"The chef Flynn McGarry was only thirteen years old when he débuted a tasting-menu pop-up in his home town of Los Angeles, in 2012. He was nineteen when the doors opened at Gem, his real-deal restaurant on the Lower East Side, and he was only a couple of years past legal drinking age when he expanded with a wine bar, Gem Wine, which eventually pivoted to become a café-cum-shoppy-shop, Gem Home."
"Those of us who enjoy the retrospective clarity of adulthood understand that it's a curse to become famous as a child, to have your still malleable identity and interests forced through the fiery kiln of the public gaze.
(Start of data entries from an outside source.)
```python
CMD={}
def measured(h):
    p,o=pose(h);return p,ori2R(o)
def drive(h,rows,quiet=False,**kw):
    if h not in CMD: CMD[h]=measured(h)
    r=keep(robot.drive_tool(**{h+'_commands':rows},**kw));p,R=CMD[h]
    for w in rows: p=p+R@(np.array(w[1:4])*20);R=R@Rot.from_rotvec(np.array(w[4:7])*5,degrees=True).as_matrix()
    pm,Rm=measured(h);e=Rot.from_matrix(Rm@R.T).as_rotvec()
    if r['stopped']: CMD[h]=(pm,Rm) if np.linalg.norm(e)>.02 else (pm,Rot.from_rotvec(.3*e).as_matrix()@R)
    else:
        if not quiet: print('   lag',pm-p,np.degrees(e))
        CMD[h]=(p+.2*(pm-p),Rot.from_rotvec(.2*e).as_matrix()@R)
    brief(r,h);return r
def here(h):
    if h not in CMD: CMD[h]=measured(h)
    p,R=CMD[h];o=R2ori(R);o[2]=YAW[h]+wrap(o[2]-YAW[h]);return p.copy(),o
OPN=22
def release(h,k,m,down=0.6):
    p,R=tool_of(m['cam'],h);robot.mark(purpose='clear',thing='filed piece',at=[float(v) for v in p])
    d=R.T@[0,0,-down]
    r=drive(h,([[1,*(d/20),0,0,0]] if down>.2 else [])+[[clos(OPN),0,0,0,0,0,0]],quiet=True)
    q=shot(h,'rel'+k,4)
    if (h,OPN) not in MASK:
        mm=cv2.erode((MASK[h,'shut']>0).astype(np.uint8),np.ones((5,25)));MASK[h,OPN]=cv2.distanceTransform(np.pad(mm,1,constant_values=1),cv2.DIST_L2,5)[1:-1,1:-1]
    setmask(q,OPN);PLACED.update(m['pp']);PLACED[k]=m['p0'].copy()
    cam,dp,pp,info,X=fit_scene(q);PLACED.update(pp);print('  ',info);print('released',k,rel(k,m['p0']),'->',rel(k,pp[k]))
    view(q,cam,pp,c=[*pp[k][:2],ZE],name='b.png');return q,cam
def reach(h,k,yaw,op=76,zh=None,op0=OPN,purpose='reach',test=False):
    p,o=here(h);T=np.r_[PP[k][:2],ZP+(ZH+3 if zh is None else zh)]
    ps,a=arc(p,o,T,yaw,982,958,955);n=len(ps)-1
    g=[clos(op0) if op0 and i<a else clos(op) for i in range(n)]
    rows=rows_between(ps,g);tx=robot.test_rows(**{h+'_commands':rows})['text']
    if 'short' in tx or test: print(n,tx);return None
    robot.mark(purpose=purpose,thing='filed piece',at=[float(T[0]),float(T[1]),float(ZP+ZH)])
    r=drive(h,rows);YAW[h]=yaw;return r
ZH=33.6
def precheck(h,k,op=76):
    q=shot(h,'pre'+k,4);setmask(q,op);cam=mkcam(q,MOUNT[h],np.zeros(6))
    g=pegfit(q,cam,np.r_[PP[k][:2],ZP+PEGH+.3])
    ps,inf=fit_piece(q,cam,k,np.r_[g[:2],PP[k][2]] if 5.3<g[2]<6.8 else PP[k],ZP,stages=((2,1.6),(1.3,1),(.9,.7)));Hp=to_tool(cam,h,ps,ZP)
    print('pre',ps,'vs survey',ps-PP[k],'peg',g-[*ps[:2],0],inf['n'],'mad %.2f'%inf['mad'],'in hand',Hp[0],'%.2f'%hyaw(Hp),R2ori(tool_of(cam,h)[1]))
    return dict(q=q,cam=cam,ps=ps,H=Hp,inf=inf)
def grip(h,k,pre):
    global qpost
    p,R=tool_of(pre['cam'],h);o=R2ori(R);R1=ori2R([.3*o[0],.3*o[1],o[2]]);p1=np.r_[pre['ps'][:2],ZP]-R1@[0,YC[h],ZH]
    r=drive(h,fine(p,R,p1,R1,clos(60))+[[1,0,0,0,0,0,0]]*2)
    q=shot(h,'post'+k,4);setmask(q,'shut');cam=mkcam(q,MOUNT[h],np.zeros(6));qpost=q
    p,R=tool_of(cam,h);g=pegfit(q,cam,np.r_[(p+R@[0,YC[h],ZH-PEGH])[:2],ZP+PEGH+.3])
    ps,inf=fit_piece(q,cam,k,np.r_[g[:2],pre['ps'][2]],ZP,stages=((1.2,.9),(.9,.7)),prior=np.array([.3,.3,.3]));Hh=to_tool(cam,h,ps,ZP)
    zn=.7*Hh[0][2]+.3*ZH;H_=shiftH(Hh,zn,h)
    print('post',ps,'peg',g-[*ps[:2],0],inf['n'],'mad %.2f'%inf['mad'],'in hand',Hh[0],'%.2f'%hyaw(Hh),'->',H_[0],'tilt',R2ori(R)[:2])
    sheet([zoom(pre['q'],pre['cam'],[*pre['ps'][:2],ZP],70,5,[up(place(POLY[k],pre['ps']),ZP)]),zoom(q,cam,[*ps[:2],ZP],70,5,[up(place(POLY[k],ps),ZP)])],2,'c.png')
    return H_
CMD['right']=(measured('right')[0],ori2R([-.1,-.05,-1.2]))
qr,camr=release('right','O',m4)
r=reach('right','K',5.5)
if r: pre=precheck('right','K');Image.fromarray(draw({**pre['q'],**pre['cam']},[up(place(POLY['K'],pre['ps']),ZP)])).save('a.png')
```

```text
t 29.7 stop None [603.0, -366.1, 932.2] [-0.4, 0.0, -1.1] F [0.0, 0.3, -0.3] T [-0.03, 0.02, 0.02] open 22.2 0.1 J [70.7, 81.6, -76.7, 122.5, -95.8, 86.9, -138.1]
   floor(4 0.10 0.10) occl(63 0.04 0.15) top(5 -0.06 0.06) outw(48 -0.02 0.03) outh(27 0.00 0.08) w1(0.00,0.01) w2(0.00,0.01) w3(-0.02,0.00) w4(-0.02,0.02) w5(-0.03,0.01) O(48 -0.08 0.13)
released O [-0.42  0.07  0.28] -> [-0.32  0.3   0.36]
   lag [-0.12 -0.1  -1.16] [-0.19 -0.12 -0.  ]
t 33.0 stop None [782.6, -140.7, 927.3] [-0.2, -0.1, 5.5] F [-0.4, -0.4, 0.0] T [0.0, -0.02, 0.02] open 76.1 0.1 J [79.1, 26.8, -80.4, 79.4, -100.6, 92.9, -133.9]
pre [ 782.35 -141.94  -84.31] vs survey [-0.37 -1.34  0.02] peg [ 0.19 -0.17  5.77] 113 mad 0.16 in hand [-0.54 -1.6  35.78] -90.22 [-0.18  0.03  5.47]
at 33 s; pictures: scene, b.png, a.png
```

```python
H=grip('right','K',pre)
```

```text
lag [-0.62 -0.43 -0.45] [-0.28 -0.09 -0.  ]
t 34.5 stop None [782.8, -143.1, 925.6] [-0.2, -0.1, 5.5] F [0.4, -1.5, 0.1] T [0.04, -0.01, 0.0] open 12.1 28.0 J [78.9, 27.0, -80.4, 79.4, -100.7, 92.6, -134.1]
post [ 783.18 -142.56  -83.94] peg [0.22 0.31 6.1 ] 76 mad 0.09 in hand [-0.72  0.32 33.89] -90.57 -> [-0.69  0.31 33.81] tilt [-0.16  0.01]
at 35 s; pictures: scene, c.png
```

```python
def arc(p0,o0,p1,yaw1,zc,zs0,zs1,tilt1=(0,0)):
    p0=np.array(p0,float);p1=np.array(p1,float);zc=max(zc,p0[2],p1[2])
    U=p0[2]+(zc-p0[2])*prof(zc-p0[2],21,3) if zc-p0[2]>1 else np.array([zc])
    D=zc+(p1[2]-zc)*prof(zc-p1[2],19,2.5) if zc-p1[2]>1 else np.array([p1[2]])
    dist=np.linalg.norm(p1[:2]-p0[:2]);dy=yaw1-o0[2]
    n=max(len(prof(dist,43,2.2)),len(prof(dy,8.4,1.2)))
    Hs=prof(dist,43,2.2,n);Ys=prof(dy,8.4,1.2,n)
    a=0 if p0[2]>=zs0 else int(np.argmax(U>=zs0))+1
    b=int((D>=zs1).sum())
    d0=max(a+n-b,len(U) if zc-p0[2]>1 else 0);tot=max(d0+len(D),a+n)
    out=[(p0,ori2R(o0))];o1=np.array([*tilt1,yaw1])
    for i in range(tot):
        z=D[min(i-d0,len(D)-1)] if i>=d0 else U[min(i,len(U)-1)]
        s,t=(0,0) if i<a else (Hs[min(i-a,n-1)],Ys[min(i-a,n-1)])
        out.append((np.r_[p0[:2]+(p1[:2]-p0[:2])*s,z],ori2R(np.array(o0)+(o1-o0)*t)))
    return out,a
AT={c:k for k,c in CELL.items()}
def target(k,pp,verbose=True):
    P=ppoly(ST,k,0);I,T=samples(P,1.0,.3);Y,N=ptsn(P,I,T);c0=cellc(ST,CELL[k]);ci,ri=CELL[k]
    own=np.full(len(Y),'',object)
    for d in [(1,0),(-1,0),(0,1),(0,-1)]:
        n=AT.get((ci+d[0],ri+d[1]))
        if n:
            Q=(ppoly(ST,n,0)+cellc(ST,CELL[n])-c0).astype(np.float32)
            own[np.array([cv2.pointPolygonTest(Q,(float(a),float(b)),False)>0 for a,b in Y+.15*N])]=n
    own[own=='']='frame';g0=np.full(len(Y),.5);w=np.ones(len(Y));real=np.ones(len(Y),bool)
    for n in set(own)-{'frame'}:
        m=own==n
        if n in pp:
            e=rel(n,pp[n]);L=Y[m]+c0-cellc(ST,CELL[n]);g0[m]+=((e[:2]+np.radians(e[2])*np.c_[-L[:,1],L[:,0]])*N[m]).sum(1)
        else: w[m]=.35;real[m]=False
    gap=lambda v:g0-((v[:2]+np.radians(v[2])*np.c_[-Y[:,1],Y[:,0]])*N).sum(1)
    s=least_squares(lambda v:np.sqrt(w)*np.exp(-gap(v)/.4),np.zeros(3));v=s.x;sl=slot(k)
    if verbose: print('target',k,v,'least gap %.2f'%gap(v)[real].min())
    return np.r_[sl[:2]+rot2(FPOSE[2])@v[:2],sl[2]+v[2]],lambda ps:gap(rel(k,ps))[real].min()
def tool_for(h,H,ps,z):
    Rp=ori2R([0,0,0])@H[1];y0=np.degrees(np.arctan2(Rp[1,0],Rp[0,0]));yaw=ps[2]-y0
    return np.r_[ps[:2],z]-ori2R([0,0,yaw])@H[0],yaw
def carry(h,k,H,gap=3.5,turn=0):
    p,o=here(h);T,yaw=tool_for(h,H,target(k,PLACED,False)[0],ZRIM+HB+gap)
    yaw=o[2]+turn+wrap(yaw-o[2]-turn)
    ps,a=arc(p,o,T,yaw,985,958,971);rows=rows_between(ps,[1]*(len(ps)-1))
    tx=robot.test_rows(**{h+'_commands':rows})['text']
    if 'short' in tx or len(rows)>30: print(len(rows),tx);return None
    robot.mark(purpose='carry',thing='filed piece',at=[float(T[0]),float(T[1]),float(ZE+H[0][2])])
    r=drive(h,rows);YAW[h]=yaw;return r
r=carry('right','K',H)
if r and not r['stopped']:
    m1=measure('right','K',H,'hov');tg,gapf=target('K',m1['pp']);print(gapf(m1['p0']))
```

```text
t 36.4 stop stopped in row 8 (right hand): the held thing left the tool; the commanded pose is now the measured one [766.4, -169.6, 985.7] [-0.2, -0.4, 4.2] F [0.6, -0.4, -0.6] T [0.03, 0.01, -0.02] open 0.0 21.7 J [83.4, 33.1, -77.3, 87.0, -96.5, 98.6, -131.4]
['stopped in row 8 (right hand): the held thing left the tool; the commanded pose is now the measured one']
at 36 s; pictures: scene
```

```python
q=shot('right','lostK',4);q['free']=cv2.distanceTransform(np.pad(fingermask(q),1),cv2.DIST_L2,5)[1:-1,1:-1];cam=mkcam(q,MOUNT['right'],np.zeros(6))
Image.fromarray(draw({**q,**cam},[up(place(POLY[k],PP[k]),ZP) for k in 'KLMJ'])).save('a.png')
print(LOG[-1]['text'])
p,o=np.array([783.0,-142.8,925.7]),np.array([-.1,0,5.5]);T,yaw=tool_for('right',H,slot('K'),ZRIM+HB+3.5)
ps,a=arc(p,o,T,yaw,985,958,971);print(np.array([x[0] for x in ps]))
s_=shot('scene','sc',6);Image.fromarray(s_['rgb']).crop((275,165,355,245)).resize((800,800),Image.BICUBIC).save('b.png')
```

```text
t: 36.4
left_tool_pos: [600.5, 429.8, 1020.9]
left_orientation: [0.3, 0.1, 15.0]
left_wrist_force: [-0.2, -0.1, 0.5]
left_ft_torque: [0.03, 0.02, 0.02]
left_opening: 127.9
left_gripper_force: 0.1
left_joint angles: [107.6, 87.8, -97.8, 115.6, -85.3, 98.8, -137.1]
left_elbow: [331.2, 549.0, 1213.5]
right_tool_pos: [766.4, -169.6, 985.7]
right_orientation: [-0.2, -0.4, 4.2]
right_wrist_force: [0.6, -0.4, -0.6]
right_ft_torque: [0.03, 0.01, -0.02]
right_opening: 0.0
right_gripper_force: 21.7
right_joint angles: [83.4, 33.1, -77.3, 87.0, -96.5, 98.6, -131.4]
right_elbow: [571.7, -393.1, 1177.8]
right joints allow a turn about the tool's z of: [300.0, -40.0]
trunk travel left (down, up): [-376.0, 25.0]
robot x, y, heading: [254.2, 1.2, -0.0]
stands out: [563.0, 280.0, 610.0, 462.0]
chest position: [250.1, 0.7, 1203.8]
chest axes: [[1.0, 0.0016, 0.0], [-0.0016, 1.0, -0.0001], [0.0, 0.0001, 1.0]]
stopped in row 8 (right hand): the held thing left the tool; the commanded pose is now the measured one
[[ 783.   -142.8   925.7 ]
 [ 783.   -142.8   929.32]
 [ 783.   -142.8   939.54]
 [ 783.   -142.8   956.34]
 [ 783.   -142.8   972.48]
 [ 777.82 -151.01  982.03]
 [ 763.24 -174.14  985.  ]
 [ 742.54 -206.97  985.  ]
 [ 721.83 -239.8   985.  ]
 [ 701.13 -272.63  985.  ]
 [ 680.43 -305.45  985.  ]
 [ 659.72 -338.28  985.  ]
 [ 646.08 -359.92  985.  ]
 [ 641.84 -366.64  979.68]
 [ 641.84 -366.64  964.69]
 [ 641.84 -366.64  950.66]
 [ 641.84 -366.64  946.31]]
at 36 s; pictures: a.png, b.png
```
If McGarry had reached his twenties and decided to abandon the kitchen and never touch a knife again, I don't think anyone would have blamed him."
Flynn McGarry began public cooking at thirteen with a tasting-menu pop-up in Los Angeles and opened Gem at nineteen. He later expanded into Gem Wine and then Gem Home. Early stages at Alinea and Eleven Madison Park informed his technique and discipline. Youthful fame complicated public perception but did not soften his cooking, which remained precise, focused, and high-end. His prior small venues showcased a nimble, intimate flavor maximalism. At twenty-seven he opened Cove on West Houston Street as his fourth restaurant, presenting a larger, more expansive and ambitious iteration of his culinary vision.